Когда Ромео вышел из ванной, его глазам снова предстал лощеный бизнесмен. Доминик выглядел роскошно в черном костюме в тонкую полоску, идеально причесанный и источающий свой необыкновенный аромат. Он вполне мог бы сыграть в кино какого-нибудь героя. Ромео ощутил приступ тошноты от его совершенства, от внезапного осознания собственного бессилия. Ему захотелось убить его, воткнуть серебряный нож в его проклятый шрам по самую рукоять, чтобы он весь истек кровью! Но он лишь сдавленно всхлипнул.
– Если хочешь, – задумчиво глядя на Ромео, произнес Доминик, – у тебя есть возможность уйти. Я сказал, что насилия себе не позволю. Если ты уйдешь, ты уйдешь навсегда, и я не стану тебя преследовать.
Он взял со стола свой черный портфель и направился к двери. Уже у выхода он обернулся.
Я… – он помешкал пару секунд, потом выдохнул: – Буду жалеть, если ты уйдешь.
Он порывисто развернулся и вышел, захлопнув дверь.
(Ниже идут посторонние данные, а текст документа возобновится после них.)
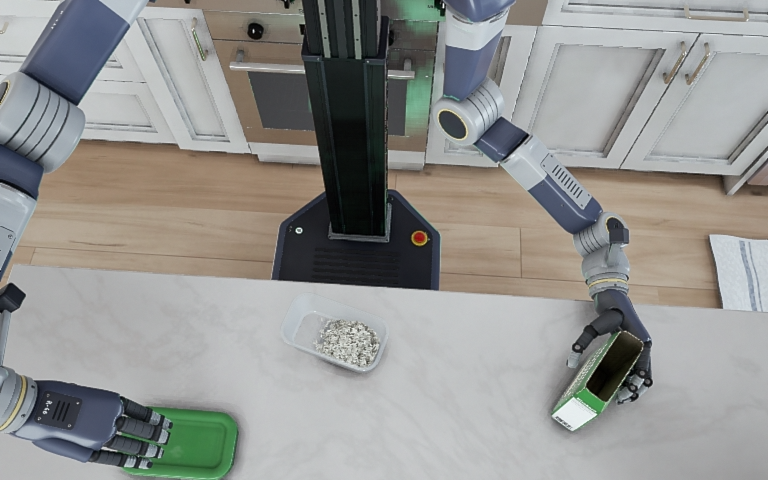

В кармане пиджака его звонил телефон.
Ромео остался стоять на прежнем месте.
3.
Ничего себе выбор ему предложил Мэйз ! Он прекрасно знал, что Ромео уже не мог уйти. Ему некуда было идти. Кому он был нужен в этом огромном чужом городе? К кому ему было идти? К матери? После того, что на его глазах произошло между Люциусом и его матерью, была ли у него мать? Стоило Ромео вспомнить об этом, как перед глазами тотчас снова возникла та безобразная сцена, которая проложила бездонную пропасть между ними.
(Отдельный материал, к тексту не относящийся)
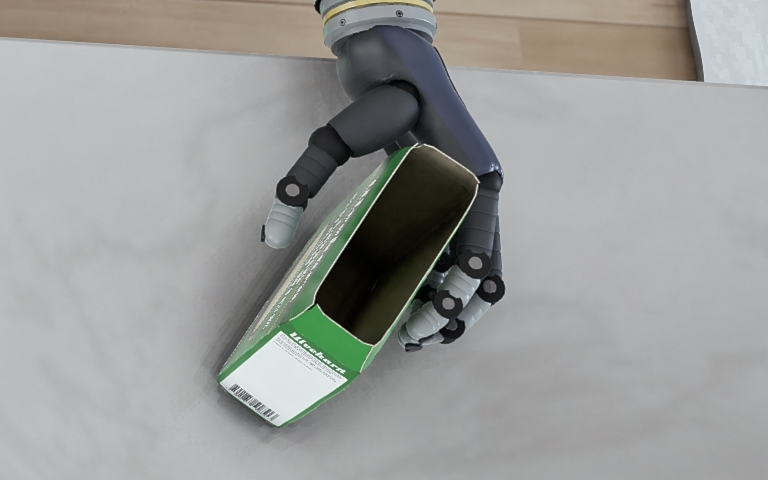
Гнев и обида снова и снова жгли его глаза подступившими слезами. «Предательница! Подлая и лживая!» Он собирался идти к ней? Она рассталась с Люциусом. Пойдет ли он к ней? Слушать ее оправдания? Какой в этом смысл? «Может быть, стоит сходить?» Поздно!
Сейчас он ненавидел всех. «Она моя мать, она помогла бы мне». Ненавидел всех, кого только знал. « Она? Помогла бы? Ну, нет! Она бы только посмеялась. Все! Все мне противны!» «Она ждет тебя!» «Пошли ко всем чертям! И вы первый, хренов господин Мэйз!»
А сам он? А что он?
Если бы только вспомнить, что было вчера!
«Нет!» – От этой мысли у него чернело в глазах. Нет, на самом деле он ни за что не хотел знать, что было вчера. Слой несмываемой грязи, который в воображении Ромео покрывал все его тело, не позволил бы ему приблизиться к тем немногим, кому он еще оставался дорог. К той же матери, если бы он все-таки поборол сомнения и решил вернуться. К Орландо…
Но, позвольте, ведь именно Орландо познакомил его с Мэйзом. Получается, что во всем виноват именно он! Ведь не мог же он не знать о причудах своего бывшего любимого студента?
Ромео метнулся обратно в спальню и стал торопливо одеваться.
Сейчас!
Сейчас же он пойдет к Роуду и все выяснит. Выскажет все о том омуте унижения, в который тот его швырнул, когда в один прекрасный солнечный день подвел его к незнакомому мужчине на скамейке!
4.
Господь стремительно шагал по темной галерее. Он озарял ее своим ослепительным сиянием, и его твердые шаги оглушительными раскатами разносились под стрельчатыми сводами.
Галерея, этот длинный прямой тоннель, начиналась на Сумеречном Краю Райского сада, и вела к Роковой Черте, от которой круто вниз, в бесконечность, уходила исполинская винтовая лестница, которая спускалась в самые недра Огненной Геенны.
Он шагал, не замечая того, что райские духи и ангелы, что обычно следовали за ним по пятам, все отстали, в страхе. Он не замечал, что с деревьев, до конца мироздания вросших в древние стены галереи, срывались сухие, мертвые листья, и вихри, которые поднимались от его развевающегося платья, кружили их в последнем танце, перед тем как навечно опустить на потрескавшиеся плиты пола.
Брови Господа были нахмурены. Слишком уж часто ему приходилось проходить по этому тоннелю, в вотчину его брата.